In contrast to Sweden — the only European country to have fully banned smoking on restaurant and bar terraces — France continues to permit smoking in these spaces. Even the UK, which has some of Europe’s strictest anti-smoking policies, allows smoking in pub gardens.

“We’ve been trying to push for a ban on terrace smoking for almost a decade, but it’s very challenging,” Amélie Eschenbrenner, spokeswoman for the French National Committee for Tobacco Control (CNCT), told CNN. “Having a cigarette with a glass of wine — it’s an integral part of French culture.”

But tradition isn’t the only barrier. According to Eschenbrenner, the main obstacle to banning terrace smoking is lobbying by the tobacco industry.

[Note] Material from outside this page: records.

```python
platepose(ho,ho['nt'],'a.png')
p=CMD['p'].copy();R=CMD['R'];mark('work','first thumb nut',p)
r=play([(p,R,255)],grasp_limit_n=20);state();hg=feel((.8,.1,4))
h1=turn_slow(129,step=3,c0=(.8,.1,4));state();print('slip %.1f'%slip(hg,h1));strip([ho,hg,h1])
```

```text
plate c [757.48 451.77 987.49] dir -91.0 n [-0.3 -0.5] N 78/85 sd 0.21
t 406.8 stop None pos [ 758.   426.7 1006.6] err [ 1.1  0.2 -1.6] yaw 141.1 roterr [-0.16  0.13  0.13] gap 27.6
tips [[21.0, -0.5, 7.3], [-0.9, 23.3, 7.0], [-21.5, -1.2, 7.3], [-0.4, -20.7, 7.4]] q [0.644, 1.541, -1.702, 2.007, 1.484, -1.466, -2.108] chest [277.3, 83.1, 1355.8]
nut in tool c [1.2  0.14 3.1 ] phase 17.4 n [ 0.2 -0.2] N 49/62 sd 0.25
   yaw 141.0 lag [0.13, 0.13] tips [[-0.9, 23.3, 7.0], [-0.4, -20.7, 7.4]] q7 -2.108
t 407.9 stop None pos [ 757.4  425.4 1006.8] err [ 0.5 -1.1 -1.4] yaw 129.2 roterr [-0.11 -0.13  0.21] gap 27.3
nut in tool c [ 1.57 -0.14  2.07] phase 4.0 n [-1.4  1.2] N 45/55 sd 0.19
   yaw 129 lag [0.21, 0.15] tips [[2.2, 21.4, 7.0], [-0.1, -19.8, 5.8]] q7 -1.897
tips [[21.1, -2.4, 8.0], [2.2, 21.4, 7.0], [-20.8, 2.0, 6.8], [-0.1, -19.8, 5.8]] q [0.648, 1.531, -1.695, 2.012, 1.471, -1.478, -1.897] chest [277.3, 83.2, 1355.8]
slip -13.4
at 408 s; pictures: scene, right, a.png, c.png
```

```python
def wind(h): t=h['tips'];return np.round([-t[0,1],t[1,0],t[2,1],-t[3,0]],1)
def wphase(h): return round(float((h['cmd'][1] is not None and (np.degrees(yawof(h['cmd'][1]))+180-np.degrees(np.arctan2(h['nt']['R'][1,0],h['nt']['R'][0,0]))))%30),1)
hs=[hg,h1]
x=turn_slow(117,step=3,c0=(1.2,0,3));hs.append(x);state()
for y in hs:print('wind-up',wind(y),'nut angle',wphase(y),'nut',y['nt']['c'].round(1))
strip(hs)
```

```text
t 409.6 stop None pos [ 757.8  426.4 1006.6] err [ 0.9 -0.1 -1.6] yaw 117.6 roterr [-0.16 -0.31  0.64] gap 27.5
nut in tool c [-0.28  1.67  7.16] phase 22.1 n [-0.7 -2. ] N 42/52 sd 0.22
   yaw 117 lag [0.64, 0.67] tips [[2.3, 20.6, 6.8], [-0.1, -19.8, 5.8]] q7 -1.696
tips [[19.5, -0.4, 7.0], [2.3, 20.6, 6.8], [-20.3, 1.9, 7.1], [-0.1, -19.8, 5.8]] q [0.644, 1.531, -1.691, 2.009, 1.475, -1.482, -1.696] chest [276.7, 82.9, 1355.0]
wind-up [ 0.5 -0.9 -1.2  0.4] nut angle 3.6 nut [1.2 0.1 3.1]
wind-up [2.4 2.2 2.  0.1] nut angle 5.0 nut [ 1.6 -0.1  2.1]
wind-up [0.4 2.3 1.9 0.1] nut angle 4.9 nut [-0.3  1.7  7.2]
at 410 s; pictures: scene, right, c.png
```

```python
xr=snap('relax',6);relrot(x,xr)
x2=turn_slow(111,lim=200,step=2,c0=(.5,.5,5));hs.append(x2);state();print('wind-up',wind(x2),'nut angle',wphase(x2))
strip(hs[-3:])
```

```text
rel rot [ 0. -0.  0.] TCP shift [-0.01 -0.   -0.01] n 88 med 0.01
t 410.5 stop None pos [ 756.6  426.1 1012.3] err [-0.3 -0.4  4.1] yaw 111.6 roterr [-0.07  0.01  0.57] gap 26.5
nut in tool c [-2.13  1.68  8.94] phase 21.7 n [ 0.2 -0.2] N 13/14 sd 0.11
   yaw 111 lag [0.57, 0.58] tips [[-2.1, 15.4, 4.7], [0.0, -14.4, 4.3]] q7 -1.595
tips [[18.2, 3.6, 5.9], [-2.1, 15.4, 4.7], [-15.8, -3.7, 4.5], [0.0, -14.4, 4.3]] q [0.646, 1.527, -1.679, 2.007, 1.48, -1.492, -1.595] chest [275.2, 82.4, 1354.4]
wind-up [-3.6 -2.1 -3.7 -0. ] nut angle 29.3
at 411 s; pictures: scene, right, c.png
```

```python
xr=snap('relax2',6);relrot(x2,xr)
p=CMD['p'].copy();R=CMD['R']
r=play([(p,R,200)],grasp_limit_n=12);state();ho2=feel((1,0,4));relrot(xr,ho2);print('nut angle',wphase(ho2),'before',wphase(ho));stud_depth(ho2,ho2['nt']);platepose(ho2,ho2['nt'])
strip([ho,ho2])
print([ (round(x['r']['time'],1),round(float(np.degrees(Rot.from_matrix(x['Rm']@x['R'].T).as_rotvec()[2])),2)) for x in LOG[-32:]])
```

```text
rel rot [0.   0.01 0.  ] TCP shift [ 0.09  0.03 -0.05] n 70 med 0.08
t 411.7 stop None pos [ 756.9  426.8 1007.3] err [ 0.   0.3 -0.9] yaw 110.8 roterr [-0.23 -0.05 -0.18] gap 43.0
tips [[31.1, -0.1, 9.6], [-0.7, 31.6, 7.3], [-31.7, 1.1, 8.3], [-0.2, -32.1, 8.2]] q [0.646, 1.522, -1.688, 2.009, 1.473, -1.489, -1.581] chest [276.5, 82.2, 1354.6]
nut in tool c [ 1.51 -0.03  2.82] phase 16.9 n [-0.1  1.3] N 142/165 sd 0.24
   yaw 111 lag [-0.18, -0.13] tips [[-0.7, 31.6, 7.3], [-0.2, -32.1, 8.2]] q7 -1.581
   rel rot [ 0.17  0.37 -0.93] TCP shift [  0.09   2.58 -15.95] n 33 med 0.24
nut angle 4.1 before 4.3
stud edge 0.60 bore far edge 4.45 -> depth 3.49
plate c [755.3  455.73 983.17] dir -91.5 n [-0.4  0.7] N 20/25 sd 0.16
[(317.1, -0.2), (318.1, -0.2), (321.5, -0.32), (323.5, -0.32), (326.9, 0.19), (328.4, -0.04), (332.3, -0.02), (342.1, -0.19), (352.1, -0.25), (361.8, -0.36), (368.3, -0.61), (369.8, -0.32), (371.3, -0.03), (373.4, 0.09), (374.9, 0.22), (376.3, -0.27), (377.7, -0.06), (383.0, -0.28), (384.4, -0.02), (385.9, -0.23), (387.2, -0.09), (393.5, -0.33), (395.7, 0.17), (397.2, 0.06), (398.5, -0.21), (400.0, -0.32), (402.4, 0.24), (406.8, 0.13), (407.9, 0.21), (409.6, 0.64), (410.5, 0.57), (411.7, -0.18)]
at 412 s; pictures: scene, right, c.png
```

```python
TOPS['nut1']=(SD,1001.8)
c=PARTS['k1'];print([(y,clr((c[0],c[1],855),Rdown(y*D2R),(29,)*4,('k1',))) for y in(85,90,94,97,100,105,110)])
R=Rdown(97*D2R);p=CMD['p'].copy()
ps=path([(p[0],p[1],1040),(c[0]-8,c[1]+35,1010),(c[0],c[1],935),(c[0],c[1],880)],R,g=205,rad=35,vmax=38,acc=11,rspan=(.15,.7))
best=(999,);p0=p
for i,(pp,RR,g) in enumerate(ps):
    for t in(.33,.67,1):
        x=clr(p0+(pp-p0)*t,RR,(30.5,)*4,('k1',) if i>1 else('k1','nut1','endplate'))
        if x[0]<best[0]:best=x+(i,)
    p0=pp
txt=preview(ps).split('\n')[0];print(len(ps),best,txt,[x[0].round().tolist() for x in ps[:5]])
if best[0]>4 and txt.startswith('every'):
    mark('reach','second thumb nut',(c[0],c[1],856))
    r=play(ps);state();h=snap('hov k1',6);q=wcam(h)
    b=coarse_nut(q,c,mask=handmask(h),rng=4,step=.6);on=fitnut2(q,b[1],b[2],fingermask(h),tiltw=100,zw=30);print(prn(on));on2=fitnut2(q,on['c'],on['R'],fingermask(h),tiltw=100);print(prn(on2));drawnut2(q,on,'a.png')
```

Facade of a tabac, or tobacconist's store, in the 4th arrondissement of Paris, France.

France has almost 23,000 licensed tabacs — tobacco shops that occupy the corners of many urban streets. A CNCT study found that tobacconists enjoy a level of popular support comparable to that of public health agencies. “They use their popularity to sway decision-makers, especially parliamentarians,” Eschenbrenner explained. “That’s why enforcing a widespread ban is so difficult.”

CNN approached a dozen tobacconists in Paris seeking their view on the new law, but none wanted to speak.

Still, change may be on the horizon. “In 2007, when France enforced a ban on smoking inside restaurants, bars and nightclubs, there was a lot of push-back,” Eschenbrenner recalled. “But over time, people got used to it and accepted it. The same is likely to happen with these new regulations — and, hopefully, with a future ban on terrace smoking.”

As part of its strategy to reduce cancer rates, the European Commission aims to reduce tobacco use to less than 5% of the EU population by 2040. In the same vein, France’s government has indicated that the latest restrictions may be the first step in a wider crackdown on tobacco.

“Tobacco is poison,” said Vautrin. “It kills, it costs, it pollutes. I refuse to give up the fight. Every day without tobacco is a life gained. Our goal is clear: a tobacco-free generation — and we have the means to achieve it.”